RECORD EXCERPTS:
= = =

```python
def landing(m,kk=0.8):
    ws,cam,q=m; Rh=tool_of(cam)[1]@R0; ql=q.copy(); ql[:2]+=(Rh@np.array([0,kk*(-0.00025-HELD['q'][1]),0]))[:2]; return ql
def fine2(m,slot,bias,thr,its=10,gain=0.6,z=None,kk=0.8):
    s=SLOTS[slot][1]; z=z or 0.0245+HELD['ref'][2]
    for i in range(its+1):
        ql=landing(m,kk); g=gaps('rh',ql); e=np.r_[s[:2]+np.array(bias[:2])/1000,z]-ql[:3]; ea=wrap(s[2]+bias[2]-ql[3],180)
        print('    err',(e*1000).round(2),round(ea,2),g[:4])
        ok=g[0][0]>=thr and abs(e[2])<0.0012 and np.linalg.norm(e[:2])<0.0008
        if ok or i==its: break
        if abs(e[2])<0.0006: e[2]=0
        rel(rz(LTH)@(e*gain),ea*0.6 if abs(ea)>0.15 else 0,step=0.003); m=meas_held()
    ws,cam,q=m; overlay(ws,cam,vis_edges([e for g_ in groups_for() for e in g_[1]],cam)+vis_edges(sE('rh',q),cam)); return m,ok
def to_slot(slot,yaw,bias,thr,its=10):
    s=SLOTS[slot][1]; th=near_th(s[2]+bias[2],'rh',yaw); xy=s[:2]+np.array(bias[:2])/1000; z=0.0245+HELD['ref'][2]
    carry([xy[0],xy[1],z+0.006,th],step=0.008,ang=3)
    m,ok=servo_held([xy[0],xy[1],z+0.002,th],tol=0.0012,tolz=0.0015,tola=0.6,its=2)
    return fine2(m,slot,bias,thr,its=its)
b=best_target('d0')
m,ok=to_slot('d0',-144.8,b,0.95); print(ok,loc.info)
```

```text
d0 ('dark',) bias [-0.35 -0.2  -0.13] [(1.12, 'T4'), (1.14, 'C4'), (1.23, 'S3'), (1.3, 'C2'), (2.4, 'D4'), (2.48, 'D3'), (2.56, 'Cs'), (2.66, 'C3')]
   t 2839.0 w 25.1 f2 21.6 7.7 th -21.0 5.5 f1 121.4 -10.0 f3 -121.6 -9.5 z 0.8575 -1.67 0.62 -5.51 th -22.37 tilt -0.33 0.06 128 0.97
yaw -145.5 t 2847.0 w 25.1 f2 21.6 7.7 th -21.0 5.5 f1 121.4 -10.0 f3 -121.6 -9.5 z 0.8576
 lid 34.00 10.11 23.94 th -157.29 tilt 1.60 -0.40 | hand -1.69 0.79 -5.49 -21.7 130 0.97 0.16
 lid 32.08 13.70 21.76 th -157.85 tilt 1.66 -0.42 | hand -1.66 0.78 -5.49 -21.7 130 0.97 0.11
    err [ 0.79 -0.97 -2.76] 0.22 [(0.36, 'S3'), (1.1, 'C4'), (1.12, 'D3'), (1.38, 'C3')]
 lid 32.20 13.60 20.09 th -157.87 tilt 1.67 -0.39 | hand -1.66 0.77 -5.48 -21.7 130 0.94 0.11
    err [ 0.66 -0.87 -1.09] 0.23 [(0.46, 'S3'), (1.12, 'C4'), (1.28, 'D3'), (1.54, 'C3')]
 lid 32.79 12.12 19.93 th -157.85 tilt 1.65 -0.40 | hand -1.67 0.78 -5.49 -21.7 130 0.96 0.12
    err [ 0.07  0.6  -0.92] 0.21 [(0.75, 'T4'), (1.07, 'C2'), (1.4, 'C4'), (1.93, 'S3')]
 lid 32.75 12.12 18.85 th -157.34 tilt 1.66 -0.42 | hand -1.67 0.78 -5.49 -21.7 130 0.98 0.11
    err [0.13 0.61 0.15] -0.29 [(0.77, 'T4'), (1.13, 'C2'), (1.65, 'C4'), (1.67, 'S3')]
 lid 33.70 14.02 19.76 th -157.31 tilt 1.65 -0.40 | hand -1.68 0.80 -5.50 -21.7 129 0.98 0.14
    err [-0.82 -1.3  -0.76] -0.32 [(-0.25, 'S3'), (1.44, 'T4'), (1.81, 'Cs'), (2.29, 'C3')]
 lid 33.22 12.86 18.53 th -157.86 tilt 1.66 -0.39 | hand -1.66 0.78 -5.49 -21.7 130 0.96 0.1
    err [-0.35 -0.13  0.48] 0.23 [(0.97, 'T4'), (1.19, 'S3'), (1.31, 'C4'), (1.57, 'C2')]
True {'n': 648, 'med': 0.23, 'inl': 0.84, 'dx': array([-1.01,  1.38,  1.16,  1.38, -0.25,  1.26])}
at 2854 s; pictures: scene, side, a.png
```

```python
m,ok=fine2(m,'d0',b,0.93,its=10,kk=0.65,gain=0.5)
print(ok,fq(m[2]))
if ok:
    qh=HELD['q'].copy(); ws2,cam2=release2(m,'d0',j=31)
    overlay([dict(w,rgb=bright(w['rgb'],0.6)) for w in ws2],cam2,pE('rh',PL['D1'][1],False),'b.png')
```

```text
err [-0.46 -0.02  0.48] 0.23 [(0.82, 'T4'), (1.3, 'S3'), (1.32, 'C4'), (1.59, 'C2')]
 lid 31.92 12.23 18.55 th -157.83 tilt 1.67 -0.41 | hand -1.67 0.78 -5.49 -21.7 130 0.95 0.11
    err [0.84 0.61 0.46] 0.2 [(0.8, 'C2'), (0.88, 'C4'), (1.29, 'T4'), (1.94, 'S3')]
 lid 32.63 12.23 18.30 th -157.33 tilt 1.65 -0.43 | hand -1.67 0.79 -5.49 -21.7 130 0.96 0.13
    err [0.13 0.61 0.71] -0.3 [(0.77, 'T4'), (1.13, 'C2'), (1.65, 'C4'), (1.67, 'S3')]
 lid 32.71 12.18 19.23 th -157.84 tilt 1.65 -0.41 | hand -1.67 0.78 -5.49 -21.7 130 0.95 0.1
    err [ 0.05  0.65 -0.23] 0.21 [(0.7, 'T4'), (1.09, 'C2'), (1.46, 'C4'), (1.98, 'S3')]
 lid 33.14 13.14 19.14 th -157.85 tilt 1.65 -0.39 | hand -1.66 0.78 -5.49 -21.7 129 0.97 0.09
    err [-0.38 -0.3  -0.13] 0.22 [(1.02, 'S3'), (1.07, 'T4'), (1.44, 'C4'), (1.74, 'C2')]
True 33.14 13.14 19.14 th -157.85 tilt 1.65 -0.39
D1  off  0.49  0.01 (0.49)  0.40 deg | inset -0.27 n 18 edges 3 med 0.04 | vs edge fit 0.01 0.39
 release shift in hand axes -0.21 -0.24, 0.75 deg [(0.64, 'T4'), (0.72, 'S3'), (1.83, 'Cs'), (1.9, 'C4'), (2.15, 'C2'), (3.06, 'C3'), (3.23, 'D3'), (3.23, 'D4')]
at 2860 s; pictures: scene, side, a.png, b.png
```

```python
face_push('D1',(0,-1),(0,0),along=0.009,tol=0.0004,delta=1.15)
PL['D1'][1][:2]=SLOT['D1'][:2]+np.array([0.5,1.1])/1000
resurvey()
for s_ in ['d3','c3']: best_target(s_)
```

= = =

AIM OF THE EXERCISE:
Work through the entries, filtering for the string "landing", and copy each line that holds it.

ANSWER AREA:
def landing(m,kk=0.8):
        ql=landing(m,kk); g=gaps('rh',ql); e=np.r_[s[:2]+np.array(bias[:2])/1000,z]-ql[:3]; ea=wrap(s[2]+bias[2]-ql[3],180)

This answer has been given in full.